Был и Пашин отец в этих воспоминаниях. Всегда где-то на заднем плане, размытым пятном. Вечно в своих делах, разъездах, он проходил мимо таких грандиозных событий, как первый Пашин серебряный смех, уморительные рожицы, первое «Бу!», когда увидел рыжую корову за окном…
Люба старалась не только запоминать всё, что появлялось нового в их с сыном мире, но и записывать в толстой клеенчатой тетради.
«Паше – два месяца. Лежит, пыхтит и мяукает. Наговаривает: А-ай! Ы-ыы! Просится на руки».
«Смотрит во все глаза, широко раскрыв ротик. Так и улыбается, с открытым ртом. Радуется как! Машет ручонками, ножками двигает!».
«Четыре месяца. Научился смеяться! Переворачивается сам, но без особого желания. Очень любит погремушки. Смешно поёт-гудит. Мокрый – мурчит жалобно-жалобно. Если голодный, не кричит, а плачет горючими слезами…».

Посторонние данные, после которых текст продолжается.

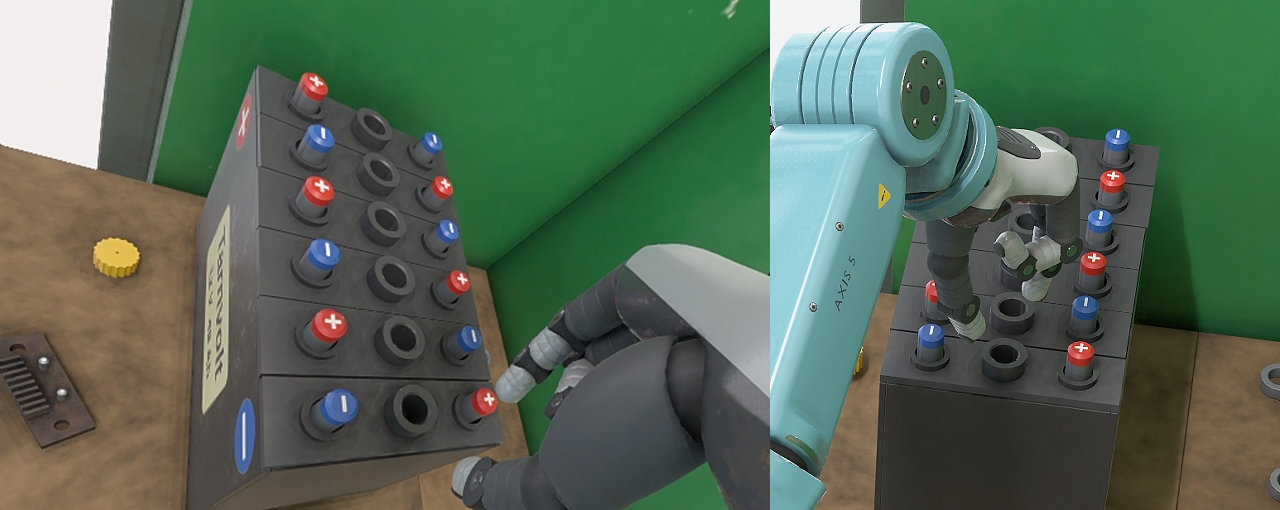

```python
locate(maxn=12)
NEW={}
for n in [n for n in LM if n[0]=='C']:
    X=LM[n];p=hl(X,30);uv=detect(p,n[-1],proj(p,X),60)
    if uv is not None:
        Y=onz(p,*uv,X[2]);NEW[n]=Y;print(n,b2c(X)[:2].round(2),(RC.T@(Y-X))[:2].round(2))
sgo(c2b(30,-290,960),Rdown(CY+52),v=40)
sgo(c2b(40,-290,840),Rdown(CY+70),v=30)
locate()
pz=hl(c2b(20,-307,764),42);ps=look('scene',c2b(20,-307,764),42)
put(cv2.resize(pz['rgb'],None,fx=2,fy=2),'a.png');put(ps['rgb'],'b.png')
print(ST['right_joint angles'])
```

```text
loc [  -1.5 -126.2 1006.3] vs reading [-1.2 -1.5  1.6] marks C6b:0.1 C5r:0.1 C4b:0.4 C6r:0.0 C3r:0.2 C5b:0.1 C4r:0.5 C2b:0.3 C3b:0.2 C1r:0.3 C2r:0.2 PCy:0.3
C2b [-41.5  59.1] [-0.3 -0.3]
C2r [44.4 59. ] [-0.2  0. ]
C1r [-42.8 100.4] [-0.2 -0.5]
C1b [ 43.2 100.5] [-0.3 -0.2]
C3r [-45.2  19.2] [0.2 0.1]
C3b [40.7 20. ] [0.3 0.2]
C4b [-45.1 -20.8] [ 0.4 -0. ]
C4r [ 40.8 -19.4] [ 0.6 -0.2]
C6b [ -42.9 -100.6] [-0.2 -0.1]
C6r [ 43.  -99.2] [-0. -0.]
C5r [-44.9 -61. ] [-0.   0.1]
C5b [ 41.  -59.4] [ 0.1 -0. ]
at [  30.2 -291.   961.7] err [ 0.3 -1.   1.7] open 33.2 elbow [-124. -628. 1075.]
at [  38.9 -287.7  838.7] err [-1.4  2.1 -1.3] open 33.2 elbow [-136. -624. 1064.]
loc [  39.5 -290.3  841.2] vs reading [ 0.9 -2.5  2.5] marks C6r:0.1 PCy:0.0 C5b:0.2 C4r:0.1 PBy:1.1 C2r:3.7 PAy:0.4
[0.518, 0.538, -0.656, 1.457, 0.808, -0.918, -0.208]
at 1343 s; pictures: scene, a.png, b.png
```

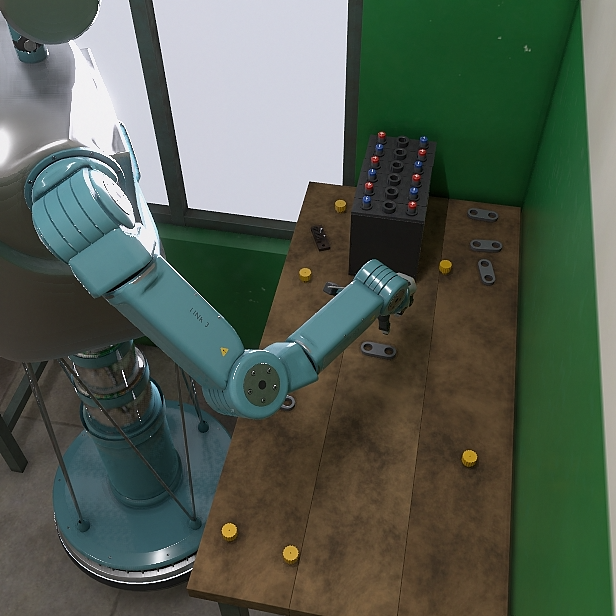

«Были на обследовании. Врачи говорят, что операцию можно провести через несколько лет. А пока побольше с ним разговаривать, слух есть, внутренние центры в порядке, а звук идёт по кости. Я не могу понять – как по кости? Он же слышит, когда я с ним разговариваю, только ротишко открывает, и смотрит внимательно-внимательно».
«Восемь месяцев. Научился стоять в кроватке. Подолгу стоит, а потом – бух – садится в подушку…».
«Два года и три месяца. Пашкин словарь. Хахар – сахар, хеб – хлеб, гость – гвоздь, пал, бух – упал, вавака – собака, луза – лужа, мококо – молоко, татана – сметана, топ-топ – ботинки, бабаха – рубаха, даданья – до свидания… И ещё всякая всячина…».